“Kami buruh migran Indonesia menyatakan protes kepada KPU dan DPR RI, karena hak memilih kami dalam Pilkada 2018 diabaikan,” kata Koordinator Aku Indonesia Nur Meliani, dalam pernyatan tertulis, Senin (26/2/2018).
Nur menyebutkan, buruh migran juga memiliki hak memilih kandidat kepala daerah sesuai Undang-Undang No 18 Tahun 2017 tentang Perlindungan Pekerja Migran Indonesia (UUPPMI). Dalam UU tersebut dinyatakan hak suara dalam pemilu merupakan salah satu bagian dalam melindungi buruh migran, yang akan diurus pemerintahan daerah provinsi, kabupaten/kota, hingga desa.
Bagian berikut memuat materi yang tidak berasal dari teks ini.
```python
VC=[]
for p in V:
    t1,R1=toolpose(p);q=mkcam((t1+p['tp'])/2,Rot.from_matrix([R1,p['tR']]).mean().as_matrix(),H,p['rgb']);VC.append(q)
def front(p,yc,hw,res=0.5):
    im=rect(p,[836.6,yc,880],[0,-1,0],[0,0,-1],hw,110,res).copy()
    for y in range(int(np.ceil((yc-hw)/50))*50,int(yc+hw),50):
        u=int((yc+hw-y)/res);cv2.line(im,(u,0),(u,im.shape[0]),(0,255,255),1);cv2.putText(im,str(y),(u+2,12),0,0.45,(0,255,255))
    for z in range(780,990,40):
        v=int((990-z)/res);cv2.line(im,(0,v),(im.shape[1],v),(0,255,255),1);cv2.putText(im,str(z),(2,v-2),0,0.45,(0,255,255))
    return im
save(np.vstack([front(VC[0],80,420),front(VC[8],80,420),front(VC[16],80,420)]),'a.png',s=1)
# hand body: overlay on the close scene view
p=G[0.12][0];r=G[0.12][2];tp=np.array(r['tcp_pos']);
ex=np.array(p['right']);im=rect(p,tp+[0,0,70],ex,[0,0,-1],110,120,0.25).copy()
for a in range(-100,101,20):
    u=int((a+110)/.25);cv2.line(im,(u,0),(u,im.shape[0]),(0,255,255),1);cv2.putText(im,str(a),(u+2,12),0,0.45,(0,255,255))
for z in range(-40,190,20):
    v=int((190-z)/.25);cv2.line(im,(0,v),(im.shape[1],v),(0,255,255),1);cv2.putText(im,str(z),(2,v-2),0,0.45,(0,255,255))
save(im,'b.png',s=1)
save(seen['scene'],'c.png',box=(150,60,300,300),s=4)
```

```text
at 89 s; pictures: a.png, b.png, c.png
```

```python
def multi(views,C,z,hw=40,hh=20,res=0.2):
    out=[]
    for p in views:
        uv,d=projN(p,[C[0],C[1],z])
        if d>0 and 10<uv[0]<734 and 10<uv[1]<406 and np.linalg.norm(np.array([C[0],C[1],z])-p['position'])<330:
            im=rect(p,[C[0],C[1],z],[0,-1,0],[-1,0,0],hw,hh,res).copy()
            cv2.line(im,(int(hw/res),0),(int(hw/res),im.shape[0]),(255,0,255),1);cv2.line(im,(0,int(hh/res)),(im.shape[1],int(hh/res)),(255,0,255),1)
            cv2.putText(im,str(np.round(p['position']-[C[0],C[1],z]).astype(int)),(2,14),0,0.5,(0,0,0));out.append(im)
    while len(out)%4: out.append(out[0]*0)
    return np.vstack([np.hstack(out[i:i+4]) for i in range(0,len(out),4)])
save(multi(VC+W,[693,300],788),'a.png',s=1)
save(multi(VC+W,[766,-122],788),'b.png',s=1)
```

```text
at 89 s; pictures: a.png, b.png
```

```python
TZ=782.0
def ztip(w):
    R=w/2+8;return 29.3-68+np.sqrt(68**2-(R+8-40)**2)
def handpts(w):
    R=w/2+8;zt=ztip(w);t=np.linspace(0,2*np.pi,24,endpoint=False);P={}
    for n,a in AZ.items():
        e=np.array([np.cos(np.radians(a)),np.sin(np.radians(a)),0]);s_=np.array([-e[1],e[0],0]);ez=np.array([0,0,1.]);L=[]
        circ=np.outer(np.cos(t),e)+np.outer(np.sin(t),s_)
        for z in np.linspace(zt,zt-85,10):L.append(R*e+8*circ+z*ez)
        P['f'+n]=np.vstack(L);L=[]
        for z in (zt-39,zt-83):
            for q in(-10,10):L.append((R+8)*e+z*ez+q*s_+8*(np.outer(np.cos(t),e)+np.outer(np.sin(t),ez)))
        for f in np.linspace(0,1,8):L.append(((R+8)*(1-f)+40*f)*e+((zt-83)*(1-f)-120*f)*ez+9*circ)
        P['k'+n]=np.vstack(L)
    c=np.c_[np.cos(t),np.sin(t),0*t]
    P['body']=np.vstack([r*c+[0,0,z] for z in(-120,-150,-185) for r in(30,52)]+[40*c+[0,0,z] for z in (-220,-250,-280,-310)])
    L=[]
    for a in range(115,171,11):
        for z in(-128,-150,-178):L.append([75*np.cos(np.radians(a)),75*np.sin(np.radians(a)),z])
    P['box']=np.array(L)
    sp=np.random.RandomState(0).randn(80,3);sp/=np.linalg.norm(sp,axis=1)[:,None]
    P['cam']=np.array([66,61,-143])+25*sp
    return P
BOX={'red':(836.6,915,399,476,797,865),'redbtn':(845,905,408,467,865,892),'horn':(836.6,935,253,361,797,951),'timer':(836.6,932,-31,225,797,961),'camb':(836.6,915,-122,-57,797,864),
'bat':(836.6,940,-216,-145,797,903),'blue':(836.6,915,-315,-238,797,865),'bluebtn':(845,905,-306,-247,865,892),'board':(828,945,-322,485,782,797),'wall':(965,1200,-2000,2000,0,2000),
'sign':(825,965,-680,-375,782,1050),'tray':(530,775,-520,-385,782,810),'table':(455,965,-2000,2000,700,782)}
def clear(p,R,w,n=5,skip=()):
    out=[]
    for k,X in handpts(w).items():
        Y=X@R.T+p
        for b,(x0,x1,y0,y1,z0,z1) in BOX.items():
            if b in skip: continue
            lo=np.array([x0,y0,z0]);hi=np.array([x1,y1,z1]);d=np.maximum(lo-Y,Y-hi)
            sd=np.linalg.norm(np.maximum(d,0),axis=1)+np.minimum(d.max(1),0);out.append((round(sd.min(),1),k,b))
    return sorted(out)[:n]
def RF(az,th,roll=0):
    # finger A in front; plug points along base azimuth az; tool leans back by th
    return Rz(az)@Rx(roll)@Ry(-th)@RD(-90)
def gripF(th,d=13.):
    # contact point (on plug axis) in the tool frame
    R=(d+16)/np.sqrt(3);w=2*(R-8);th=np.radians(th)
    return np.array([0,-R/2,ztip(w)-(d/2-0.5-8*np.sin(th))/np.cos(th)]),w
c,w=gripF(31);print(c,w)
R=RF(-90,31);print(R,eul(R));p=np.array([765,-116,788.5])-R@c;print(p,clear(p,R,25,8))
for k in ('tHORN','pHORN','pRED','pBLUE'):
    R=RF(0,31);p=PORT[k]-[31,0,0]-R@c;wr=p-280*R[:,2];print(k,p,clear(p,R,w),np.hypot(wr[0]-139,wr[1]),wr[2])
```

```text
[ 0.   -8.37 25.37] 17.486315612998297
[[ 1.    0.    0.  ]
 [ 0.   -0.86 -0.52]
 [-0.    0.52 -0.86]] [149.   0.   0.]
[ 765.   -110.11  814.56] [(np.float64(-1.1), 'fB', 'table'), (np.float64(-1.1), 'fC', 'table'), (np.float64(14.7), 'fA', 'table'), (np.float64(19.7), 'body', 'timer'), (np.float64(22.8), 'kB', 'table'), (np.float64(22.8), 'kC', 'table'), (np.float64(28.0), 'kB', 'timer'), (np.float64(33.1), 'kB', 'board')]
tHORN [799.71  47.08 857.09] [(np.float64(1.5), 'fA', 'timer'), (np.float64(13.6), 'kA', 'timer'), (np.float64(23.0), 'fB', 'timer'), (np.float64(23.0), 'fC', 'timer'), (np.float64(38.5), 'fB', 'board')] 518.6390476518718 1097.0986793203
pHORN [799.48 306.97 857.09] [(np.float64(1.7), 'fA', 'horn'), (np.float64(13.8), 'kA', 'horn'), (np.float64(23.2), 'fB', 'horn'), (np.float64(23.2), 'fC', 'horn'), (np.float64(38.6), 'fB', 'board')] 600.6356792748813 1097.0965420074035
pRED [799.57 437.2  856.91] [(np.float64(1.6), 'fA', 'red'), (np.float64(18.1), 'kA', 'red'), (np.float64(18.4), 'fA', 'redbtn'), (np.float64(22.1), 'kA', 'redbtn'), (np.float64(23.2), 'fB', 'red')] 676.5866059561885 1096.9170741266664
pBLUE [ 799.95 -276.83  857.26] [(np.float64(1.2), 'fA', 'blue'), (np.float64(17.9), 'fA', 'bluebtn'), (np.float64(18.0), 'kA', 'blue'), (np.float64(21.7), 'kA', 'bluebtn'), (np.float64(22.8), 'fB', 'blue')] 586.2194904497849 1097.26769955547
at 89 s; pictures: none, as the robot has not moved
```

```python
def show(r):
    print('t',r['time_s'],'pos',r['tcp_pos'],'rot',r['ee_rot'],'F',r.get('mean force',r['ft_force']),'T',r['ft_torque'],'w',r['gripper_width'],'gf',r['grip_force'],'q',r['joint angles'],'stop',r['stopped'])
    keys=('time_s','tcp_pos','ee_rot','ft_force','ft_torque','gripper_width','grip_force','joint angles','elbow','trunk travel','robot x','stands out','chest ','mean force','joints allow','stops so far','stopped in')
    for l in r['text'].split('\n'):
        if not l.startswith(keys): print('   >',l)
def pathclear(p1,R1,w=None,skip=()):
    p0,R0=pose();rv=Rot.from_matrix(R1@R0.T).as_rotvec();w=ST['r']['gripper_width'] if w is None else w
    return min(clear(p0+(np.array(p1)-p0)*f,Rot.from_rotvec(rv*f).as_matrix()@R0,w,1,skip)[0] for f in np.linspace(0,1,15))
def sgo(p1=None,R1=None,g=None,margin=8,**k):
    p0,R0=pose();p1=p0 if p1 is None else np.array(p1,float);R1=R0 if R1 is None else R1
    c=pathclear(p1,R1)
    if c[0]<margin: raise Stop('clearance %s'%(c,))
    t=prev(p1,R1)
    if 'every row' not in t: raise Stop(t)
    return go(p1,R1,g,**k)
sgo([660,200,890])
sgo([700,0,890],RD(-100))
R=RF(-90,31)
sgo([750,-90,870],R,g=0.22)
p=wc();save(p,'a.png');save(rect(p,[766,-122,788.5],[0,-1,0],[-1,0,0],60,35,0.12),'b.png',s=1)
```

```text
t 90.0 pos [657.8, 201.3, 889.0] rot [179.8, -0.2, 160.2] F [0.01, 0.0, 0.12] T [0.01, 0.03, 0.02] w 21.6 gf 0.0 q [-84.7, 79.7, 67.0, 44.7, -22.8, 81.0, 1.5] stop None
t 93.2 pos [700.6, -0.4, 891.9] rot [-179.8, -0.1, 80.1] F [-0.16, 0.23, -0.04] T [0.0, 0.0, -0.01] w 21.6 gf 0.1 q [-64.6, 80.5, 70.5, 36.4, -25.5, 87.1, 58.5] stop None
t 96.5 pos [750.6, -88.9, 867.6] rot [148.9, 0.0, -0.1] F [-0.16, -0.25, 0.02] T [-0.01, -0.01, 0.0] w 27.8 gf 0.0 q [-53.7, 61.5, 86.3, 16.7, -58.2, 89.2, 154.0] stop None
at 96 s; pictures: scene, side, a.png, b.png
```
“Bagi kami, warga negara Indonesia dapat memberikan suara dalam proses pemilihan umum, termasuk dalam pilkada merupakan hal yang penting,” Ungkap Nur.
Para buruh migran berharap dengan mendapatkan hak memilih mereka dapat berkontribusi menentukan pemimpin yang memperjuangkan aspirasi warganya.
“Kami percaya hak politik kami yang dijamin Undang-Undang Dasar tidak dapat diabaikan hanya karena persoalan teknis semata,” ujarnya.
Selain soal jaminan hak pilih para buruh migran, keterwakilan perempuan dalam pilkada juga masih rendah. Padahal menurut Koordinator Asosiasi Maju Perempuan Indonesia (MPI) Lena Maryana Mukti, keterwakilan perempuan sangat diperlukan agar demokrasi tidak mengalami defisit.
Pada Pilkada 2018, hanya ada 101 perempuan atau sekitar 8,85 persen dari 1.140 calon kepala daerah di 171 daerah penyelenggara pilkada.
Lena menyinggung kesadaran partai politik akan pentingnya melibatkan perempuan dalam pengambilan suatu kebijakan masih rendah. Menurutnya, syarat keterwakilan perempuan yang mengharuskan sekurangnya 30 persen pada kepengurusan partai tingkat pusat semata-mata hanyalah upaya partai untuk lolos menjadi peserta pemilu.